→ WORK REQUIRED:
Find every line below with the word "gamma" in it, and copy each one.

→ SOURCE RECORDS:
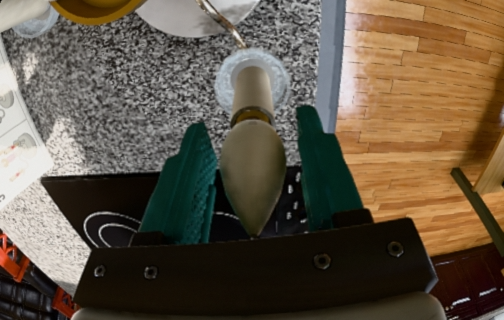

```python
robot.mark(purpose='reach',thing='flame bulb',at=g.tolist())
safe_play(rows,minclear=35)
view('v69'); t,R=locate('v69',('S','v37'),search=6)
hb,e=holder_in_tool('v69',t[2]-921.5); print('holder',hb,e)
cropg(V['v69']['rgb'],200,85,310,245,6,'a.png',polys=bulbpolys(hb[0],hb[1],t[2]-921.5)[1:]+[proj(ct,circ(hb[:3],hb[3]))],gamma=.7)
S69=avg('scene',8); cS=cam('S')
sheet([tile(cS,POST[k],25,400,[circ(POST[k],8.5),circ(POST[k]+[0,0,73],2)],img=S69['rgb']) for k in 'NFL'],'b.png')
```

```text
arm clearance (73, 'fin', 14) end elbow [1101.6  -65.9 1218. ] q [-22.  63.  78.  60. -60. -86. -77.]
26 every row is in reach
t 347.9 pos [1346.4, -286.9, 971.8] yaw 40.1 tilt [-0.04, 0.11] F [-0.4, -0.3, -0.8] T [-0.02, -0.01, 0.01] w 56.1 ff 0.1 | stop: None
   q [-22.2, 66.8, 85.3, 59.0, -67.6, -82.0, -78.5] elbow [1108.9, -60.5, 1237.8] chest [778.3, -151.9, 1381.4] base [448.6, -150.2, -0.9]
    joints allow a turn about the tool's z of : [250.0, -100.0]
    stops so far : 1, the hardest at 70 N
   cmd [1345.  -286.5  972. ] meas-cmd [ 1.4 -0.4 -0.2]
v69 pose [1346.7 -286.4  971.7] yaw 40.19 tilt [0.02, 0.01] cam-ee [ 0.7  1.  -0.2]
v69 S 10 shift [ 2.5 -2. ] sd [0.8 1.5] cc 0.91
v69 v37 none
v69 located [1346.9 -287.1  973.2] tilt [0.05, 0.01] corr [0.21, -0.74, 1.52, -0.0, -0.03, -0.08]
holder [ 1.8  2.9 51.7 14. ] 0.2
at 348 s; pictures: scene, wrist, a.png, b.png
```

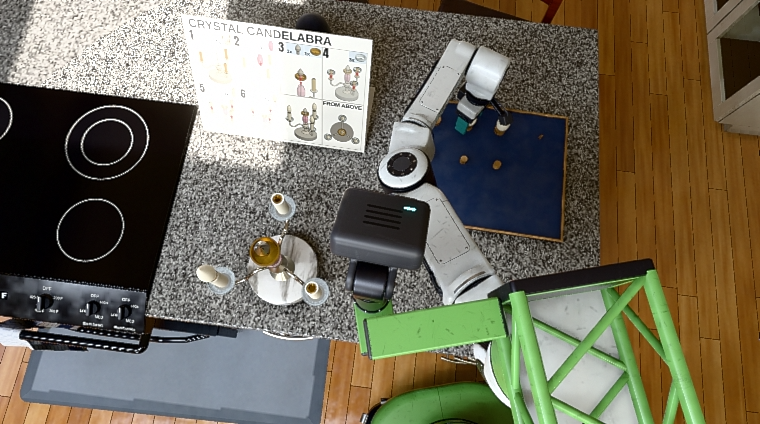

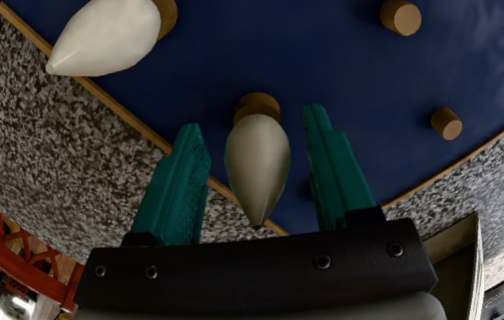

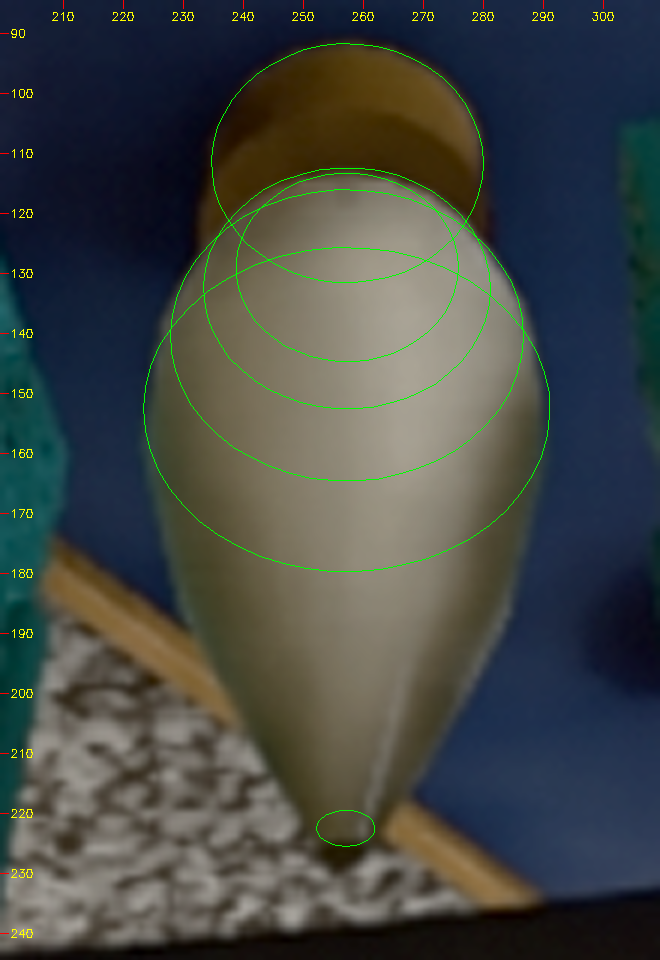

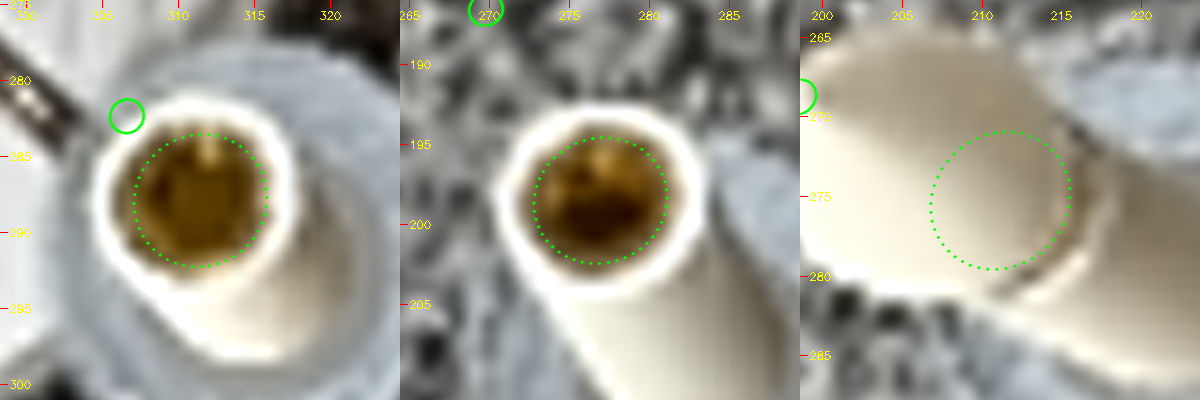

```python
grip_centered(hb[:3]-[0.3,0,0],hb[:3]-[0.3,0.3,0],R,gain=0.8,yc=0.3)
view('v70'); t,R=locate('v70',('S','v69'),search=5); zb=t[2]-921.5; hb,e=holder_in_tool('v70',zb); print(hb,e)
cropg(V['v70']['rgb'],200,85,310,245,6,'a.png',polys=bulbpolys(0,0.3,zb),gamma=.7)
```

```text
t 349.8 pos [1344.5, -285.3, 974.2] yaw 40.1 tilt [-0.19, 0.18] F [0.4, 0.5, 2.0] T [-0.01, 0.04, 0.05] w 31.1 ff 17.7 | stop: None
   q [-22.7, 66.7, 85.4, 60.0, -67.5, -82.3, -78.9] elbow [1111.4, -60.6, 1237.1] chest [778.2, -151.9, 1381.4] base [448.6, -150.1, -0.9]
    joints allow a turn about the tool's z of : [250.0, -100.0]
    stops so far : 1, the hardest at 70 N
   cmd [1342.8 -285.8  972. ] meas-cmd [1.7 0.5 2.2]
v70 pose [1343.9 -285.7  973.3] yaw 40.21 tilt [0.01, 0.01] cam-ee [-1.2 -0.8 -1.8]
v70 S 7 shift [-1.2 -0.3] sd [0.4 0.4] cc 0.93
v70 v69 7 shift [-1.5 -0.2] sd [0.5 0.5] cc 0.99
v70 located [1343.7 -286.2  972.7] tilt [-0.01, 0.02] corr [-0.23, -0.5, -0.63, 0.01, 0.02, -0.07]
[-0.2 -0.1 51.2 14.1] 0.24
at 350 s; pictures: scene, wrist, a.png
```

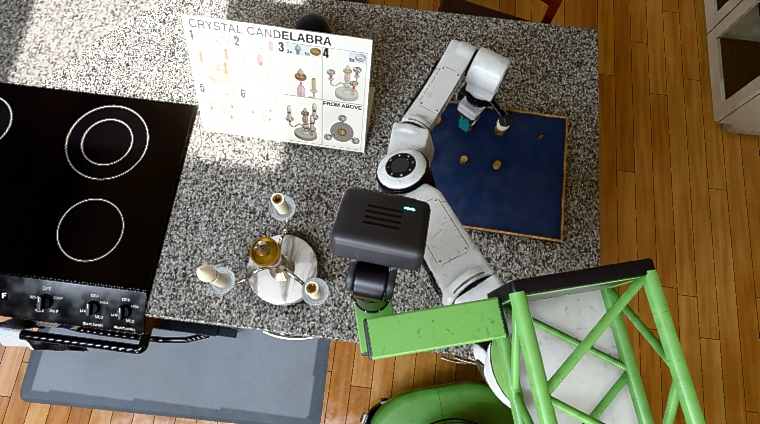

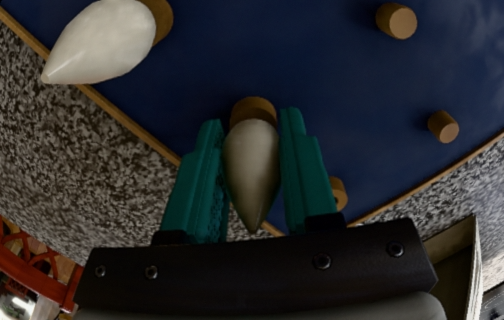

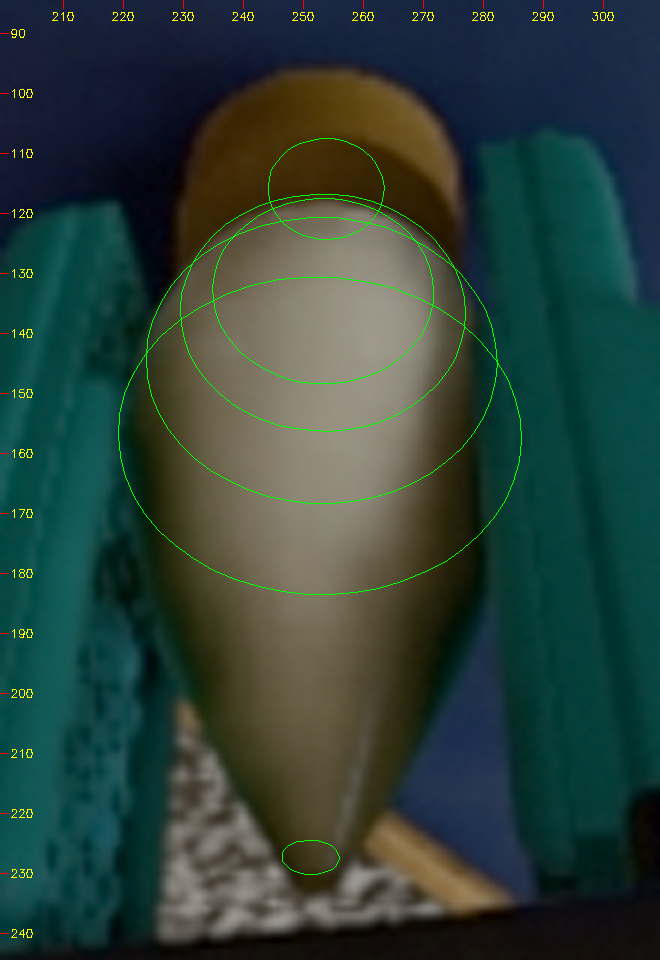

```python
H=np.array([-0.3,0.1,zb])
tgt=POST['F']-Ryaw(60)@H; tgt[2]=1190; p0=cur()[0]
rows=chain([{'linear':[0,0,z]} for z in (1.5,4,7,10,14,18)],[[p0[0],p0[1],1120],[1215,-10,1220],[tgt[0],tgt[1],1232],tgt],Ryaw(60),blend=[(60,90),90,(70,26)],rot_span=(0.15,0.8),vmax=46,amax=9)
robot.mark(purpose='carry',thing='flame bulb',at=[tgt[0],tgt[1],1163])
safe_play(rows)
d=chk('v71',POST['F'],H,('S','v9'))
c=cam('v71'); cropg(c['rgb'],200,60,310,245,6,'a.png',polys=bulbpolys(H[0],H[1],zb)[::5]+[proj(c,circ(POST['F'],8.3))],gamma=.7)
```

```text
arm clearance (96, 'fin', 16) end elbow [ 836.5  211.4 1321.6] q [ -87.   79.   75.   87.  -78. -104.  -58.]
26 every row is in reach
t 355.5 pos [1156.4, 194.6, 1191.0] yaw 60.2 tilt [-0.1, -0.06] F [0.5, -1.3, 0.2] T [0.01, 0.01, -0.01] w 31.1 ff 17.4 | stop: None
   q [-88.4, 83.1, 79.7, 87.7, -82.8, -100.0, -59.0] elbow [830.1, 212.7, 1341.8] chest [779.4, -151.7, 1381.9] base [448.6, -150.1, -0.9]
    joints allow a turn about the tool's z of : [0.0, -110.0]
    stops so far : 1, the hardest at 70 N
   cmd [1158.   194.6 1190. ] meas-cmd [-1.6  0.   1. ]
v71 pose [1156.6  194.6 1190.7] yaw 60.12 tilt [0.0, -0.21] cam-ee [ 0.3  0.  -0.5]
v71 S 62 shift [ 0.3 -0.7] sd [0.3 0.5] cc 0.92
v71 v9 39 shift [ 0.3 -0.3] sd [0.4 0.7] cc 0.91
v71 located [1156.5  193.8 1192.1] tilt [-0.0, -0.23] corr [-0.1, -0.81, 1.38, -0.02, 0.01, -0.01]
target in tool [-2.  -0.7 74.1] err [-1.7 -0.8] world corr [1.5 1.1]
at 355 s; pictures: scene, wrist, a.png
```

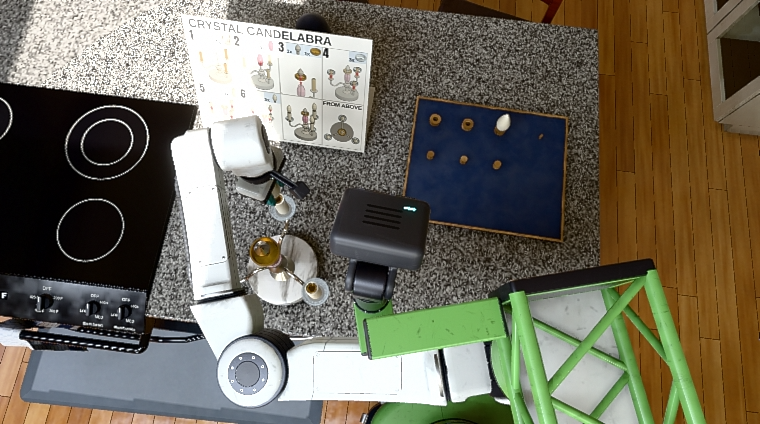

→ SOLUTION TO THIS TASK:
cropg(V['v69']['rgb'],200,85,310,245,6,'a.png',polys=bulbpolys(hb[0],hb[1],t[2]-921.5)[1:]+[proj(ct,circ(hb[:3],hb[3]))],gamma=.7)
cropg(V['v70']['rgb'],200,85,310,245,6,'a.png',polys=bulbpolys(0,0.3,zb),gamma=.7)
c=cam('v71'); cropg(c['rgb'],200,60,310,245,6,'a.png',polys=bulbpolys(H[0],H[1],zb)[::5]+[proj(c,circ(POST['F'],8.3))],gamma=.7)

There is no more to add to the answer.